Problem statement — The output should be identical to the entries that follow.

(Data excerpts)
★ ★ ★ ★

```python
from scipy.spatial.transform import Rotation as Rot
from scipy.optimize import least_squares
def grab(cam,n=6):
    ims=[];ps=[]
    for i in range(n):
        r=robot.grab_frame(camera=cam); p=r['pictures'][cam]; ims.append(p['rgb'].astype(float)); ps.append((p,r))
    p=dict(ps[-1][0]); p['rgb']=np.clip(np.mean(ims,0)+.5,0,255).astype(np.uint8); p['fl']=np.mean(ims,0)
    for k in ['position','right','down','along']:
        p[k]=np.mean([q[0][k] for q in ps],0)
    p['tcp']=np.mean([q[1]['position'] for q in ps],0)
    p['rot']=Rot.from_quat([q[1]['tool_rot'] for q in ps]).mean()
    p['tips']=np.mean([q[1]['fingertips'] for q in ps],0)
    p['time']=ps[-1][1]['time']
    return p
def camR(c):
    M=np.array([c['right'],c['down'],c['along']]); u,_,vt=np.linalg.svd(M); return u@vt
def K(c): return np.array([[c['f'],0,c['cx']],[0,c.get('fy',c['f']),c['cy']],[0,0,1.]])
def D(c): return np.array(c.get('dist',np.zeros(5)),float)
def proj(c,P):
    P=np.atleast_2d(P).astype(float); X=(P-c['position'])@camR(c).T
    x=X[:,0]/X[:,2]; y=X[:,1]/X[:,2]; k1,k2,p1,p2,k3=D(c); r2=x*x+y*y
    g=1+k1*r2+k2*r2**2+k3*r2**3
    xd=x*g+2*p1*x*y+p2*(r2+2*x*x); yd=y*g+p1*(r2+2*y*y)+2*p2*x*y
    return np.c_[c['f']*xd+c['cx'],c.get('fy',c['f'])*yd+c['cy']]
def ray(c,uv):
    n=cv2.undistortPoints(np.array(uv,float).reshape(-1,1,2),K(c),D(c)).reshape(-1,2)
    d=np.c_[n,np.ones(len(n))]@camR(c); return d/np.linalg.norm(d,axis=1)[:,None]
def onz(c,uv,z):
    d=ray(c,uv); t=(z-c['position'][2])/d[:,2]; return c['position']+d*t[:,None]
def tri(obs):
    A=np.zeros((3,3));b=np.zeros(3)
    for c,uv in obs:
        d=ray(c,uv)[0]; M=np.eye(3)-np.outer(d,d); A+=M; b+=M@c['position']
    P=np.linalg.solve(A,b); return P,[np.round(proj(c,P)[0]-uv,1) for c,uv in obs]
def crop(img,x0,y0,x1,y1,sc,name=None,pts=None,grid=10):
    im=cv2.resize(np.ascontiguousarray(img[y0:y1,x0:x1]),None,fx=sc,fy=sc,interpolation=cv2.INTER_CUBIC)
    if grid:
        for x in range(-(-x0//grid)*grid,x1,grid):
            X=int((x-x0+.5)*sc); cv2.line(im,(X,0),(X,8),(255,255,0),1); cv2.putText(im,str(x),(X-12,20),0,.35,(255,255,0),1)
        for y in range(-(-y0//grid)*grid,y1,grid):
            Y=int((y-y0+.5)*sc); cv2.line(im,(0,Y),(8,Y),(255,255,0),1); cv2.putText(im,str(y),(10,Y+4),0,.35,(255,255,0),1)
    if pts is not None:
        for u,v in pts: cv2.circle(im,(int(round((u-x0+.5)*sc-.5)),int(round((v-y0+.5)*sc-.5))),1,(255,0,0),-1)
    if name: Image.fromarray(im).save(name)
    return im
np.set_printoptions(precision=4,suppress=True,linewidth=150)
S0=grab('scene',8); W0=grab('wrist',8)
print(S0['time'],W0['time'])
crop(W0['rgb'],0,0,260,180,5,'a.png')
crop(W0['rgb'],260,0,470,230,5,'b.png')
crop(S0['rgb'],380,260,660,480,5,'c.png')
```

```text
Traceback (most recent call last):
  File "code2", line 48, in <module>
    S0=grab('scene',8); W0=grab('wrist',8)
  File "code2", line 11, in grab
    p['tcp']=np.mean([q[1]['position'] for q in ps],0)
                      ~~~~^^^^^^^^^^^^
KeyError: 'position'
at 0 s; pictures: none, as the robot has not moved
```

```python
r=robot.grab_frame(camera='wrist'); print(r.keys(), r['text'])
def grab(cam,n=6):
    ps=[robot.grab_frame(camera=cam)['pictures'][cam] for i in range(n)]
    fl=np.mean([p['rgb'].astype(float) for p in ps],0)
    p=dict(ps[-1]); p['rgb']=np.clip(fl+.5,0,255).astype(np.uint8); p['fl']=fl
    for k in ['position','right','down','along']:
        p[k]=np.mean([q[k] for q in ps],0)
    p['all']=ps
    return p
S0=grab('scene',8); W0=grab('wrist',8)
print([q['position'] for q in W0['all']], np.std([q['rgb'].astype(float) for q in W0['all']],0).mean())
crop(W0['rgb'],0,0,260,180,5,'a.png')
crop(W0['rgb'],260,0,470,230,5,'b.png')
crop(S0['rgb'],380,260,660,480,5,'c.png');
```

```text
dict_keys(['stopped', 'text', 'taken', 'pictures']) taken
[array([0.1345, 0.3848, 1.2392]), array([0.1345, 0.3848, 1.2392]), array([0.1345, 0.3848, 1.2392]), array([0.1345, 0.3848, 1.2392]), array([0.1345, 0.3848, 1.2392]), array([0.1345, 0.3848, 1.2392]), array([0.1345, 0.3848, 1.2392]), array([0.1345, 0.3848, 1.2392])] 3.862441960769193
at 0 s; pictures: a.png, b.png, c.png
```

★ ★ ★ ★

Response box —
```python
from scipy.spatial.transform import Rotation as Rot
from scipy.optimize import least_squares
def grab(cam,n=6):
    ims=[];ps=[]
    for i in range(n):
        r=robot.grab_frame(camera=cam); p=r['pictures'][cam]; ims.append(p['rgb'].astype(float)); ps.append((p,r))
    p=dict(ps[-1][0]); p['rgb']=np.clip(np.mean(ims,0)+.5,0,255).astype(np.uint8); p['fl']=np.mean(ims,0)
    for k in ['position','right','down','along']:
        p[k]=np.mean([q[0][k] for q in ps],0)
    p['tcp']=np.mean([q[1]['position'] for q in ps],0)
    p['rot']=Rot.from_quat([q[1]['tool_rot'] for q in ps]).mean()
    p['tips']=np.mean([q[1]['fingertips'] for q in ps],0)
    p['time']=ps[-1][1]['time']
    return p
def camR(c):
    M=np.array([c['right'],c['down'],c['along']]); u,_,vt=np.linalg.svd(M); return u@vt
def K(c): return np.array([[c['f'],0,c['cx']],[0,c.get('fy',c['f']),c['cy']],[0,0,1.]])
def D(c): return np.array(c.get('dist',np.zeros(5)),float)
def proj(c,P):
    P=np.atleast_2d(P).astype(float); X=(P-c['position'])@camR(c).T
    x=X[:,0]/X[:,2]; y=X[:,1]/X[:,2]; k1,k2,p1,p2,k3=D(c); r2=x*x+y*y
    g=1+k1*r2+k2*r2**2+k3*r2**3
    xd=x*g+2*p1*x*y+p2*(r2+2*x*x); yd=y*g+p1*(r2+2*y*y)+2*p2*x*y
    return np.c_[c['f']*xd+c['cx'],c.get('fy',c['f'])*yd+c['cy']]
def ray(c,uv):
    n=cv2.undistortPoints(np.array(uv,float).reshape(-1,1,2),K(c),D(c)).reshape(-1,2)
    d=np.c_[n,np.ones(len(n))]@camR(c); return d/np.linalg.norm(d,axis=1)[:,None]
def onz(c,uv,z):
    d=ray(c,uv); t=(z-c['position'][2])/d[:,2]; return c['position']+d*t[:,None]
def tri(obs):
    A=np.zeros((3,3));b=np.zeros(3)
    for c,uv in obs:
        d=ray(c,uv)[0]; M=np.eye(3)-np.outer(d,d); A+=M; b+=M@c['position']
    P=np.linalg.solve(A,b); return P,[np.round(proj(c,P)[0]-uv,1) for c,uv in obs]
def crop(img,x0,y0,x1,y1,sc,name=None,pts=None,grid=10):
    im=cv2.resize(np.ascontiguousarray(img[y0:y1,x0:x1]),None,fx=sc,fy=sc,interpolation=cv2.INTER_CUBIC)
    if grid:
        for x in range(-(-x0//grid)*grid,x1,grid):
            X=int((x-x0+.5)*sc); cv2.line(im,(X,0),(X,8),(255,255,0),1); cv2.putText(im,str(x),(X-12,20),0,.35,(255,255,0),1)
        for y in range(-(-y0//grid)*grid,y1,grid):
            Y=int((y-y0+.5)*sc); cv2.line(im,(0,Y),(8,Y),(255,255,0),1); cv2.putText(im,str(y),(10,Y+4),0,.35,(255,255,0),1)
    if pts is not None:
        for u,v in pts: cv2.circle(im,(int(round((u-x0+.5)*sc-.5)),int(round((v-y0+.5)*sc-.5))),1,(255,0,0),-1)
    if name: Image.fromarray(im).save(name)
    return im
np.set_printoptions(precision=4,suppress=True,linewidth=150)
S0=grab('scene',8); W0=grab('wrist',8)
print(S0['time'],W0['time'])
crop(W0['rgb'],0,0,260,180,5,'a.png')
crop(W0['rgb'],260,0,470,230,5,'b.png')
crop(S0['rgb'],380,260,660,480,5,'c.png')
```

```text
Traceback (most recent call last):
  File "code2", line 48, in <module>
    S0=grab('scene',8); W0=grab('wrist',8)
  File "code2", line 11, in grab
    p['tcp']=np.mean([q[1]['position'] for q in ps],0)
                      ~~~~^^^^^^^^^^^^
KeyError: 'position'
at 0 s; pictures: none, as the robot has not moved
```

```python
r=robot.grab_frame(camera='wrist'); print(r.keys(), r['text'])
def grab(cam,n=6):
    ps=[robot.grab_frame(camera=cam)['pictures'][cam] for i in range(n)]
    fl=np.mean([p['rgb'].astype(float) for p in ps],0)
    p=dict(ps[-1]); p['rgb']=np.clip(fl+.5,0,255).astype(np.uint8); p['fl']=fl
    for k in ['position','right','down','along']:
        p[k]=np.mean([q[k] for q in ps],0)
    p['all']=ps
    return p
S0=grab('scene',8); W0=grab('wrist',8)
print([q['position'] for q in W0['all']], np.std([q['rgb'].astype(float) for q in W0['all']],0).mean())
crop(W0['rgb'],0,0,260,180,5,'a.png')
crop(W0['rgb'],260,0,470,230,5,'b.png')
crop(S0['rgb'],380,260,660,480,5,'c.png');
```

```text
dict_keys(['stopped', 'text', 'taken', 'pictures']) taken
[array([0.1345, 0.3848, 1.2392]), array([0.1345, 0.3848, 1.2392]), array([0.1345, 0.3848, 1.2392]), array([0.1345, 0.3848, 1.2392]), array([0.1345, 0.3848, 1.2392]), array([0.1345, 0.3848, 1.2392]), array([0.1345, 0.3848, 1.2392]), array([0.1345, 0.3848, 1.2392])] 3.862441960769193
at 0 s; pictures: a.png, b.png, c.png
```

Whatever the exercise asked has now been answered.